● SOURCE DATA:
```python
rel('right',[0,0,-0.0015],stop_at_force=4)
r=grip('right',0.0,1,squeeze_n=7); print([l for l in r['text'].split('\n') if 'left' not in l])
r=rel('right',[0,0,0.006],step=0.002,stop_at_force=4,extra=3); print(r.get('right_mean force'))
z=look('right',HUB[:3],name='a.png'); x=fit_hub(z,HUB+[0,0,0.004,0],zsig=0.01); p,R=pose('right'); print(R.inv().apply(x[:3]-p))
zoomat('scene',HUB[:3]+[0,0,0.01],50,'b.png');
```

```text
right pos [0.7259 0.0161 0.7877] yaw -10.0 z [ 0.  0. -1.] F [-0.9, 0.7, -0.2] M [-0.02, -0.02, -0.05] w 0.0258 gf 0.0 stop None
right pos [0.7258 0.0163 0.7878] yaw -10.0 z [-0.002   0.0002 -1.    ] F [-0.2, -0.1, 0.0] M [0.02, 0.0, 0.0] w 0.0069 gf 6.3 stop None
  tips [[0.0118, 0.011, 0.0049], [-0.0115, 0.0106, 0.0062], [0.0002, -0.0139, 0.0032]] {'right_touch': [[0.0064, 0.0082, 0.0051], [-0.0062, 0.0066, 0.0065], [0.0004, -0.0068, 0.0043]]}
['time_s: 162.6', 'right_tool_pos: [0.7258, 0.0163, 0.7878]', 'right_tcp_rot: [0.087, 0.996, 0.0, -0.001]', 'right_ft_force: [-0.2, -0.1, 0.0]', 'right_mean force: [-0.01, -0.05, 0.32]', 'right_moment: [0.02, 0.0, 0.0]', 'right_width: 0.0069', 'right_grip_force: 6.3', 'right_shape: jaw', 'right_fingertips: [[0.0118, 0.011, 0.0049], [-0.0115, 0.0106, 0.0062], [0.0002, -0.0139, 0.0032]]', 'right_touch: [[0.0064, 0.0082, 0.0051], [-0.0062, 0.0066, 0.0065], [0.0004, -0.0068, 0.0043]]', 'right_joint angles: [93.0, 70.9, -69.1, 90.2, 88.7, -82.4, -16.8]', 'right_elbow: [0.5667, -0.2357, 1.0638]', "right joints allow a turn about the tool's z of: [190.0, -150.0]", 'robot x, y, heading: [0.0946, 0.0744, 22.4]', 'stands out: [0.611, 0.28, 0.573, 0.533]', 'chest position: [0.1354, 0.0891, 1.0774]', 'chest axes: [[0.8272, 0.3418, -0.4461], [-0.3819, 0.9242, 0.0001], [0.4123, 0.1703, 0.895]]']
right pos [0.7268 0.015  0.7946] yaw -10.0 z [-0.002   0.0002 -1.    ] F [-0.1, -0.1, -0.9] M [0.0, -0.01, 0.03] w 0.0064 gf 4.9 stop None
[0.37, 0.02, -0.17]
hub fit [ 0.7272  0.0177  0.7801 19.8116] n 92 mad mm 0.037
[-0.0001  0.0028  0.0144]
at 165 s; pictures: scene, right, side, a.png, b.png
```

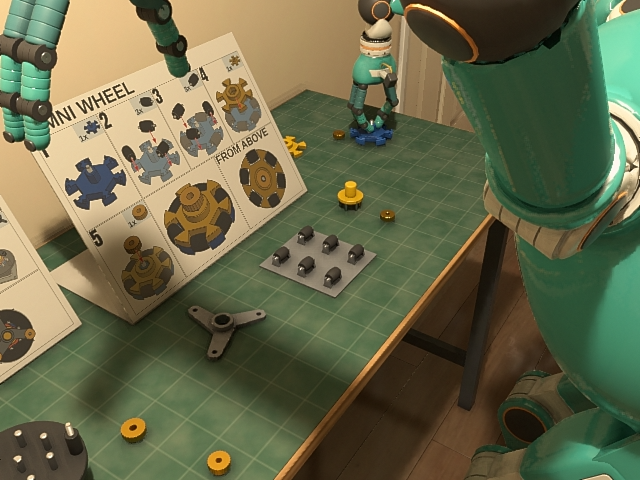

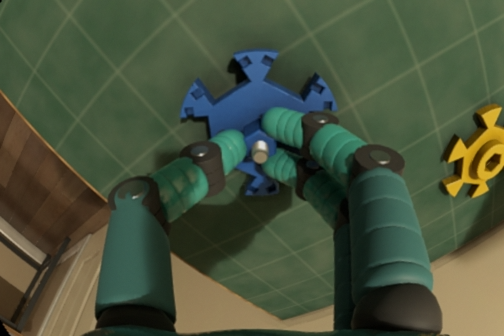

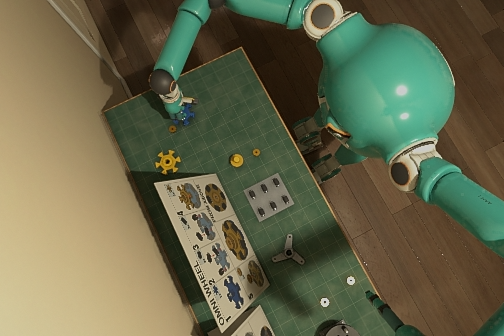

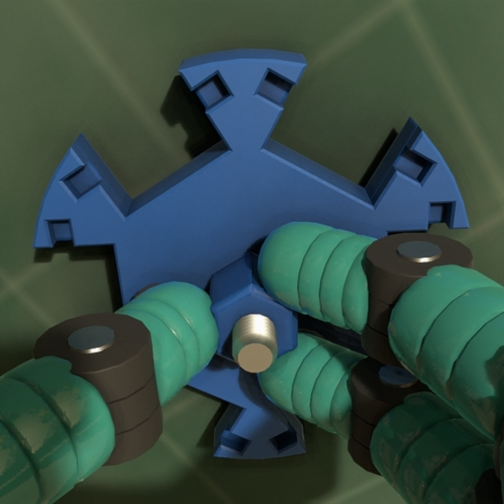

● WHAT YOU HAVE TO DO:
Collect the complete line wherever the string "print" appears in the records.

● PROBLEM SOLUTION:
r=grip('right',0.0,1,squeeze_n=7); print([l for l in r['text'].split('\n') if 'left' not in l])
r=rel('right',[0,0,0.006],step=0.002,stop_at_force=4,extra=3); print(r.get('right_mean force'))
z=look('right',HUB[:3],name='a.png'); x=fit_hub(z,HUB+[0,0,0.004,0],zsig=0.01); p,R=pose('right'); print(R.inv().apply(x[:3]-p))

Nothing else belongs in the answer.